De Raedt, Luc (ed.) et al., ECAI 2012. 20th European conference on artificial intelligence, Montpellier, France, August 27–31, 2012. Proceedings. Including proceedings of the 7th conference on prestigious applications of artificial intelligence (PAIS-2012) and the system demonstrations track. Amsterdam: IOS Press (ISBN 978-1-61499-097-0/pbk; 978-1-61499-098-7/ebook). Frontiers in Artificial Intelligence and Applications 242, 624-629 (2012).
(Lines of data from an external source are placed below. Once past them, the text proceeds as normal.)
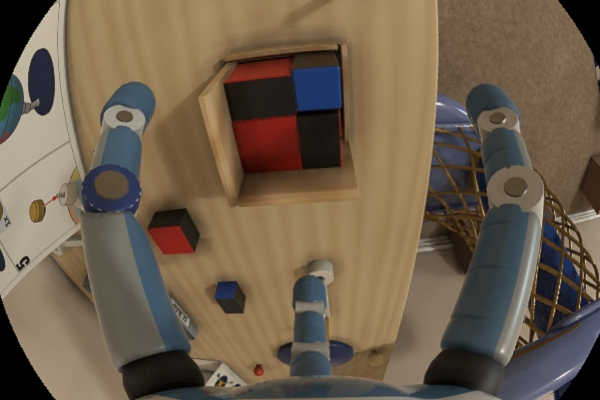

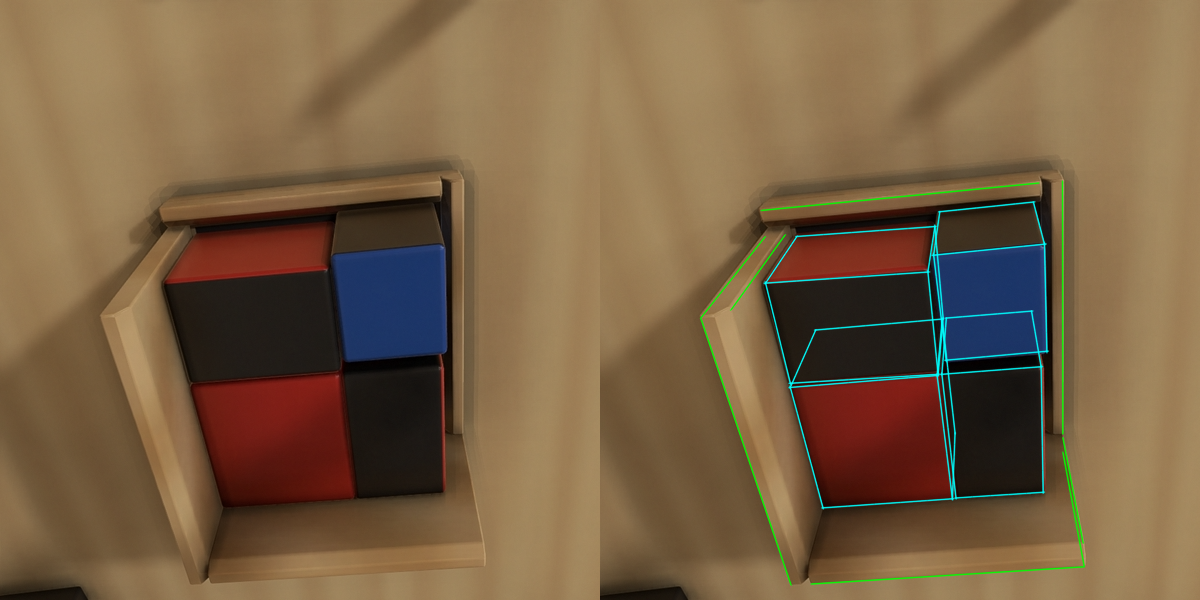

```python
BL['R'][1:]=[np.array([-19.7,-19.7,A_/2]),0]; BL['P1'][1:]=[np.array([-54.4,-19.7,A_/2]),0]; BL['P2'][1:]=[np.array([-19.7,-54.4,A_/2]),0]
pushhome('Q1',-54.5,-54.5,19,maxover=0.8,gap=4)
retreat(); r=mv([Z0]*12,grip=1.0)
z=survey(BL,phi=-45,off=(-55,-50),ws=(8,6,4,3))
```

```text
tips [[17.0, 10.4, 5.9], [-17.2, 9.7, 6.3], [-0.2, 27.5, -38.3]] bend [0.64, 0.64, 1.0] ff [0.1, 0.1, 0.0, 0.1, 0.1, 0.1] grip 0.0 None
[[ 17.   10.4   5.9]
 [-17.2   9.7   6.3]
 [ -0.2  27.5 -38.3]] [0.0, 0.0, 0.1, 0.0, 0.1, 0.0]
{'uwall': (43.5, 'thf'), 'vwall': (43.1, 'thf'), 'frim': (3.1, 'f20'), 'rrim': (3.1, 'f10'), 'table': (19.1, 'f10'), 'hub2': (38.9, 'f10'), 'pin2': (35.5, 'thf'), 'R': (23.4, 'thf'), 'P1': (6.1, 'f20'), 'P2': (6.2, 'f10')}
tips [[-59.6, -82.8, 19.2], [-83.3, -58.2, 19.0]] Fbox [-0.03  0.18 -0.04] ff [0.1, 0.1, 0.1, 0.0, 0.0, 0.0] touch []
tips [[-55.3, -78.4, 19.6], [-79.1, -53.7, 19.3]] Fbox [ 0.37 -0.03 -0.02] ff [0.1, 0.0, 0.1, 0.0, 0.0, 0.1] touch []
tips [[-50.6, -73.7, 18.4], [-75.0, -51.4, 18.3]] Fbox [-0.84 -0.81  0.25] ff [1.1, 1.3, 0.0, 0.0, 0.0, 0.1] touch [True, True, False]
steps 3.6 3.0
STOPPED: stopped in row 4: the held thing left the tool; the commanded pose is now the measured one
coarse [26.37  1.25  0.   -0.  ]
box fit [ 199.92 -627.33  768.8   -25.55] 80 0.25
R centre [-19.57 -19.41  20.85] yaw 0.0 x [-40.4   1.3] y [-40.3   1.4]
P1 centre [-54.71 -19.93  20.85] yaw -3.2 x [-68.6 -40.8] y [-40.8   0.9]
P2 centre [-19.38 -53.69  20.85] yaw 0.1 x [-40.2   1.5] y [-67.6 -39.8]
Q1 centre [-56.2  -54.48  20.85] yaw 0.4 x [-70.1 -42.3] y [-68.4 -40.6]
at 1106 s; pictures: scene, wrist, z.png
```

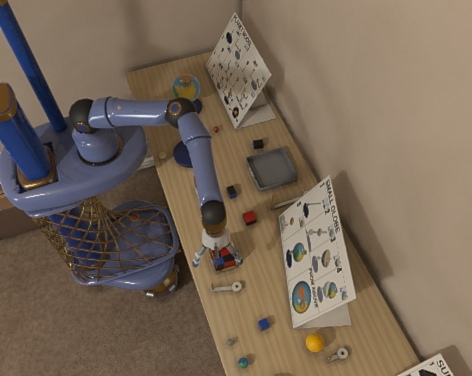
Summary: Action pruning is one of the most basic techniques for improving a planner’s performance. The challenge of preserving optimality while reducing the state space has been addressed by several methods in recent years. In this paper we describe two optimality preserving pruning methods: The first is a generalization of tunnel macros. The second, the main contribution of this paper, is a novel partition-based pruning method. The latter requires the introduction of new automated domain decomposition techniques which are of independent interest. Both methods prune the actions applicable at state s based on the last action leading to s, and both attempt to capture the intuition that, when possible, we should focus on one subgoal at a time. As we demonstrate, neither method dominates the other, and a combination of both allows us to obtain an even stronger pruning rule. We also introduce a few modifications to A* that utilize properties shared by both methods to find an optimal plan. Our empirical evaluation compares the pruning power of the two methods and their combination, showing good coverage, reduction in running time, and reduction in the number of expansions.
For the entire collection see [Zbl 1272.68015].

MSC:

68T20 Problem solving in the context of artificial intelligence (heuristics, search strategies, etc.)